Ci sono sempre più mezzi a batteria anche nell’estrazione mineraria
La recente commessa da parte di Sandvik per la fornitura di 22 veicoli elettrici negli Stati Uniti vale circa 68 milioni di euro
Negli ultimi anni diverse grandi compagnie minerarie hanno cominciato a usare o stanno testando camion, pale e altri mezzi di grande portata mossi esclusivamente da batterie, sostituendo progressivamente i tradizionali motori diesel. Queste macchine a zero emissioni riducono l’inquinamento, il rumore e il calore in galleria, rendendo il lavoro più sicuro e meno costoso dal punto di vista energetico, ma richiedono nuove aree di ricarica e modelli di gestione delle batterie.
La recente commessa da parte di Sandvik per la fornitura di 22 veicoli elettrici destinati al progetto Hermosa di South32 negli Stati Uniti, in Arizona, (un accordo del valore di circa 68 milioni di euro) segna un altro passo concreto verso un’estrazione mineraria più sostenibile.
Si tratta di sei bulloni per il sostegno delle gallerie, cinque trapani di sviluppo, quattro pale da 18.000 kg e tre dumper sotterranei, tutti azionati a batteria, capaci di azzerare le emissioni di scarico, limitare il calore generato fino all’80–90%, abbattendo i costi di ventilazione fino al 50%.
Manganese e zinco dal 2027
Hermosa è l’unico progetto avanzato negli Stati Uniti in grado di estrarre due minerali critici per la transizione energetica: il manganese e lo zinco, insieme a piombo e argento nei depositi Taylor e Clark situati a circa 80 km da Tucson, in Arizona.
L’investimento complessivo previsto di 1,52 miliardi di euro include tecnologie per il deposito di sterili a secco che riducono il consumo dell'acqua fino al 75% rispetto agli standard tradizionali, il riciclo delle acque di processo e il backfilling delle gallerie per stabilizzare il sottosuolo e minimizzare la dispersione delle polveri.
Grazie allo status FAST-41 (un provvedimento di spesa e autorizzazione per la rete stradale federale e altre infrastrutture, approvato dal Congresso e firmato dal Presidente il 4 dicembre 201), il progetto ha un iter autorizzativo più rapido e prevedibile senza rinunciare ai controlli ambientali, e la produzione è attesa già nella prima metà del 2027.
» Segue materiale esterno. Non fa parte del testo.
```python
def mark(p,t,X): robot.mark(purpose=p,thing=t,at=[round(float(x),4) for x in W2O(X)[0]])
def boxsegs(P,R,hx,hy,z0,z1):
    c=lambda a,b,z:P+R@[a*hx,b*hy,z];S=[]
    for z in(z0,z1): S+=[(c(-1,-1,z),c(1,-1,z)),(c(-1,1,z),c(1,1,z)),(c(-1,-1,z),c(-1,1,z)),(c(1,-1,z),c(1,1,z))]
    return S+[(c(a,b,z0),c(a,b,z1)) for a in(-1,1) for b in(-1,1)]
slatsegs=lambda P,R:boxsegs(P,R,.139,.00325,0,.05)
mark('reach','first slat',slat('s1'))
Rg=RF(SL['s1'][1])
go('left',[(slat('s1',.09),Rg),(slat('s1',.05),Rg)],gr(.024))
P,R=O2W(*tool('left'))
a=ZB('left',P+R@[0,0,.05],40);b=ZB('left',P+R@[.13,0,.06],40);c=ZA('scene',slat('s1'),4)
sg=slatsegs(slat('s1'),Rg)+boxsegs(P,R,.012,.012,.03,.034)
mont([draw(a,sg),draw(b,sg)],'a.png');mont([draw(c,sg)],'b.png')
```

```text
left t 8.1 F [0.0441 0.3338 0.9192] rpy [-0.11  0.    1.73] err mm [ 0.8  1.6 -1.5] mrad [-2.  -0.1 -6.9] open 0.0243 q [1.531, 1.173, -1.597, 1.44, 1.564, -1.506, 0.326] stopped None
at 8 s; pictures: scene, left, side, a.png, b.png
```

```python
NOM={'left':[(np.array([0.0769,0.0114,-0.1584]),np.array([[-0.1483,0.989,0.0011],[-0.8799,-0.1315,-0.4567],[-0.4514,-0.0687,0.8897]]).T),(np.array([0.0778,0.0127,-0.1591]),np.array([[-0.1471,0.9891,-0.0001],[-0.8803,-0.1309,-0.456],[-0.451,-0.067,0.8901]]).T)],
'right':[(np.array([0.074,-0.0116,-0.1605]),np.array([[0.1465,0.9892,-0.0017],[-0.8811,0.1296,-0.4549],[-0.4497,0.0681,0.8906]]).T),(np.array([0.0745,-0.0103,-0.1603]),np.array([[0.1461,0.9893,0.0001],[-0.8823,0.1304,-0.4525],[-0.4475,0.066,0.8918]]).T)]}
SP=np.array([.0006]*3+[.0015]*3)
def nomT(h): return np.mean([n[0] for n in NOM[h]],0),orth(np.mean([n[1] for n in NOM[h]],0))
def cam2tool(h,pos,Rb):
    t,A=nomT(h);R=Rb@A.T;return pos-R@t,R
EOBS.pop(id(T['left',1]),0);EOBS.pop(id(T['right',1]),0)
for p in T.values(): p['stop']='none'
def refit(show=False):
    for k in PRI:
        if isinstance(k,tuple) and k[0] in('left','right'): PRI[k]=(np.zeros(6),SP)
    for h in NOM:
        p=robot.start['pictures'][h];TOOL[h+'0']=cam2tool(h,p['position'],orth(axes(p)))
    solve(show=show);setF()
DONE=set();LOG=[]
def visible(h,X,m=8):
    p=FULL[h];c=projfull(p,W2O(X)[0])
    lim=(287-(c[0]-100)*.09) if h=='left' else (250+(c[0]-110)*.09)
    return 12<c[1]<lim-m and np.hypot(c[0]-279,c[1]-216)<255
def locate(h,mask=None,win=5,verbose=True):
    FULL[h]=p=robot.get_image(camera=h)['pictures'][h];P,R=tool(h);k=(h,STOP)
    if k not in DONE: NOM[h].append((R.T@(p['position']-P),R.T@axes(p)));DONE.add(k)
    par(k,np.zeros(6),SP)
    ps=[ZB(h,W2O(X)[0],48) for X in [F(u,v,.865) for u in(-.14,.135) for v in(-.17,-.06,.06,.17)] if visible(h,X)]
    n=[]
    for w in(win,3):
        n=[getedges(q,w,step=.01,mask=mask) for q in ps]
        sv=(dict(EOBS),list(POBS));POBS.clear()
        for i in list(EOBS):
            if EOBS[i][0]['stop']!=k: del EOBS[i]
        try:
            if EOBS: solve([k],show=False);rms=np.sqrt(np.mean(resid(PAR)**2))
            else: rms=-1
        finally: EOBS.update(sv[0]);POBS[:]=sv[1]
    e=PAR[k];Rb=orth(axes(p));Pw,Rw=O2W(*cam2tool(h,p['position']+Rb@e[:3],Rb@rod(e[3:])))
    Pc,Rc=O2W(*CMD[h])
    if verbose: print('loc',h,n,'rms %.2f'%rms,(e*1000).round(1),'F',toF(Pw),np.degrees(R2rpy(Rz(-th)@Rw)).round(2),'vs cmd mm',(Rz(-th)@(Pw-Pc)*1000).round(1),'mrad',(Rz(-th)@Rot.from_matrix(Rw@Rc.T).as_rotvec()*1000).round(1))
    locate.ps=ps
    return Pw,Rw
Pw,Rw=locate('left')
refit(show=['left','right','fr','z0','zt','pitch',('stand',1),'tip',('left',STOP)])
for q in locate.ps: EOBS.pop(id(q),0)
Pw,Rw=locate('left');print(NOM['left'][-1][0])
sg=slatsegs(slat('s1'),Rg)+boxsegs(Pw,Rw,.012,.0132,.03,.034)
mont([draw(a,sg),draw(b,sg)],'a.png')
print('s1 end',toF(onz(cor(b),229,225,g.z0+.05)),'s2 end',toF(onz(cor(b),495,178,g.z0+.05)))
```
Nonostante le preoccupazioni di alcune comunità locali e ONG riguardo alla qualità dell’aria e alla tutela delle falde, South32 ha ottenuto i permessi per l’aria e si è impegnata a rispettare standard internazionali, promuovendo un dialogo trasparente con le autorità e i cittadini.
Altre miniere con mezzi a batteria
I veicoli elettrici pesanti nelle miniere sono una realtà in rapida espansione. Fortescue Metals Group, per esempio, ha sviluppato internamente il prototipo “Roadrunner”, un camion da 240 tonnellate azionato da una batteria da 1,4 MWh che si ricarica in 30 minuti, in prova nelle sue cave australiane. Rio Tinto sta sperimentando a Oyu Tolgoi (in Mongolia) otto camion da 91 t con batterie da 800 kWh e un sistema robotizzato di scambio rapido, per minimizzare i tempi di fermo.
Newmont ha messo in servizio al suo giacimento Cripple Creek & Victor (in Colorado, negli USA) il primo Cat 793 XE elettrico da 240 t, frutto di una collaborazione con Caterpillar per ridurre le emissioni, mentre Vale sta testando due dumper elettrici da 72 t nei siti di Água Limpa (in Brasile) e Sorowako (in Indonesia).